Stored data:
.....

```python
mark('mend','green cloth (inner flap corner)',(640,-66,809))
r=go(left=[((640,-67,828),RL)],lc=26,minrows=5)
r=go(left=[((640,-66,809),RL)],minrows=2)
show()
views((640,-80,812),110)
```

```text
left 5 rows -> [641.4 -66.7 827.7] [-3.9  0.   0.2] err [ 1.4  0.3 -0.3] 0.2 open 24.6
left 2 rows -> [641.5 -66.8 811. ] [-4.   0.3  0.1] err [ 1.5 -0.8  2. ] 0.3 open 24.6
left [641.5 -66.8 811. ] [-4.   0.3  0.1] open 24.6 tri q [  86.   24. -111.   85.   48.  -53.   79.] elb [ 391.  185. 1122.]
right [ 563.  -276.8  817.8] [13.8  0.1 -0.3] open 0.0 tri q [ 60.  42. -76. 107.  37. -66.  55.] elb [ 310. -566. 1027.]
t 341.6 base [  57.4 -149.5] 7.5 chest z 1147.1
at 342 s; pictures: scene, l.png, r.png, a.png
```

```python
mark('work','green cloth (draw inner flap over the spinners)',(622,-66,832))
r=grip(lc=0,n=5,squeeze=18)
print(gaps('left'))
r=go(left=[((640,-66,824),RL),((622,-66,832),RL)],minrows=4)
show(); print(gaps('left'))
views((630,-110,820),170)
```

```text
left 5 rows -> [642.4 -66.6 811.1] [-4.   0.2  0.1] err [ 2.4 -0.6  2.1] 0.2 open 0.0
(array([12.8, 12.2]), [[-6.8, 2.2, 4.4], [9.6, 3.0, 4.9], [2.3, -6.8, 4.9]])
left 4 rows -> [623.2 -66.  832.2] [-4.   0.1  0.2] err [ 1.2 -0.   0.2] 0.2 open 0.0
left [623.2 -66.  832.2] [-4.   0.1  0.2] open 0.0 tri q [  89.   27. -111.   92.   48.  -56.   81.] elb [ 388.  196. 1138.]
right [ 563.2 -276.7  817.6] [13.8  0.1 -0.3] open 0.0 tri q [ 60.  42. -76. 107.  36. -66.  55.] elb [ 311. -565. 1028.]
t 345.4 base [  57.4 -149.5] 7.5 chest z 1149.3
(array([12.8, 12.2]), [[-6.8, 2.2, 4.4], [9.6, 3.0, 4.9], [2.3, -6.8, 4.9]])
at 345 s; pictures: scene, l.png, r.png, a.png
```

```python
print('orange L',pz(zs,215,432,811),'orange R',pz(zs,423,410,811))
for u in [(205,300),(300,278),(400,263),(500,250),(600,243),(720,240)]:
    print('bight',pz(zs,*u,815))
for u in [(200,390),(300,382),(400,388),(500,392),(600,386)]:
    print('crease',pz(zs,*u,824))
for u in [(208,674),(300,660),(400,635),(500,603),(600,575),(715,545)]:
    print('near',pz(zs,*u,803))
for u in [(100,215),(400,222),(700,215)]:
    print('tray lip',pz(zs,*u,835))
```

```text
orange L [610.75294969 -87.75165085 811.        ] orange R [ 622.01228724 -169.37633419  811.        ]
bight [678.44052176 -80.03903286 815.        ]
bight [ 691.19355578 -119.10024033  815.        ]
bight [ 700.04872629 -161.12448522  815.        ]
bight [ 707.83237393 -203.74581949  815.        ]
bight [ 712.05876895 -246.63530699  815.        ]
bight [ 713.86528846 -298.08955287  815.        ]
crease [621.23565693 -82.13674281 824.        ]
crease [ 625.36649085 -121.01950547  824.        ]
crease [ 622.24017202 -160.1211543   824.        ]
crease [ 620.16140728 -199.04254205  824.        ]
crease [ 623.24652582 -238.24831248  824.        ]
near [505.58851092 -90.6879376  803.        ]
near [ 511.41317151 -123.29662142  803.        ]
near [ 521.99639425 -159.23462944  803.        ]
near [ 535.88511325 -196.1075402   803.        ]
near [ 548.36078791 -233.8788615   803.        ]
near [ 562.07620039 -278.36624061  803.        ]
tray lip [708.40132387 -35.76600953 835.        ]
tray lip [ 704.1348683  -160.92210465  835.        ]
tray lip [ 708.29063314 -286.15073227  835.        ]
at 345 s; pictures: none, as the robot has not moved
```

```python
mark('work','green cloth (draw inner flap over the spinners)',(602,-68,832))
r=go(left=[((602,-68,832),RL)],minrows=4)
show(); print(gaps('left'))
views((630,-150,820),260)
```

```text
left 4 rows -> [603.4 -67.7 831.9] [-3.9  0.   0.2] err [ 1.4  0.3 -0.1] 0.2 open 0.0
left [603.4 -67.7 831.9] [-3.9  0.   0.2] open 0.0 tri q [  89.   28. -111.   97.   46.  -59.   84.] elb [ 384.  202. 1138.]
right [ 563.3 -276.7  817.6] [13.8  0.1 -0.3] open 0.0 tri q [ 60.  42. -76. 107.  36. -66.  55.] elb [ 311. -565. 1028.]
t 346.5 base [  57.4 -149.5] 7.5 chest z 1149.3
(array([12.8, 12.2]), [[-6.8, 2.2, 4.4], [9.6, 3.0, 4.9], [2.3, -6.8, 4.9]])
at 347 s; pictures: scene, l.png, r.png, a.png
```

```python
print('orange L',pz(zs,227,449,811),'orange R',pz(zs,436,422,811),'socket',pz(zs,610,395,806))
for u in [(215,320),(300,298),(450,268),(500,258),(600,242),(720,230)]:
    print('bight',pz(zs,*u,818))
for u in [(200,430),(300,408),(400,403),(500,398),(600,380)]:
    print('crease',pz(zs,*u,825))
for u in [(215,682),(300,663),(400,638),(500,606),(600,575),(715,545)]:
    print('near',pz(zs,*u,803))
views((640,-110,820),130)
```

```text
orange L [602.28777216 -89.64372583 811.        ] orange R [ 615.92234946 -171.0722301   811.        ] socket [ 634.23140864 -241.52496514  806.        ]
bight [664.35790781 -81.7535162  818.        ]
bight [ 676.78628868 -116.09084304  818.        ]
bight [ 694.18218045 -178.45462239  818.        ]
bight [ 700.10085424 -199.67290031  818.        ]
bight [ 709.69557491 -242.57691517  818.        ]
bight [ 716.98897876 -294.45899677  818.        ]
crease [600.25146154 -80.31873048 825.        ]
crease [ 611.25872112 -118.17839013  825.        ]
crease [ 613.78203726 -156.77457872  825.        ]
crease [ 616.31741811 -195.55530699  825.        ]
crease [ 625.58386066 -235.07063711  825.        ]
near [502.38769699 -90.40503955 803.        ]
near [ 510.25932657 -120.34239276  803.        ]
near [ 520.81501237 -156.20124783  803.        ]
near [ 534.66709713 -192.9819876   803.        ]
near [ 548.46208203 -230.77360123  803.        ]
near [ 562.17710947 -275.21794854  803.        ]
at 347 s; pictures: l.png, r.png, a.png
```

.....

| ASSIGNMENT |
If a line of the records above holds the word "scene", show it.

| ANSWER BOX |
at 342 s; pictures: scene, l.png, r.png, a.png
at 345 s; pictures: scene, l.png, r.png, a.png
at 347 s; pictures: scene, l.png, r.png, a.png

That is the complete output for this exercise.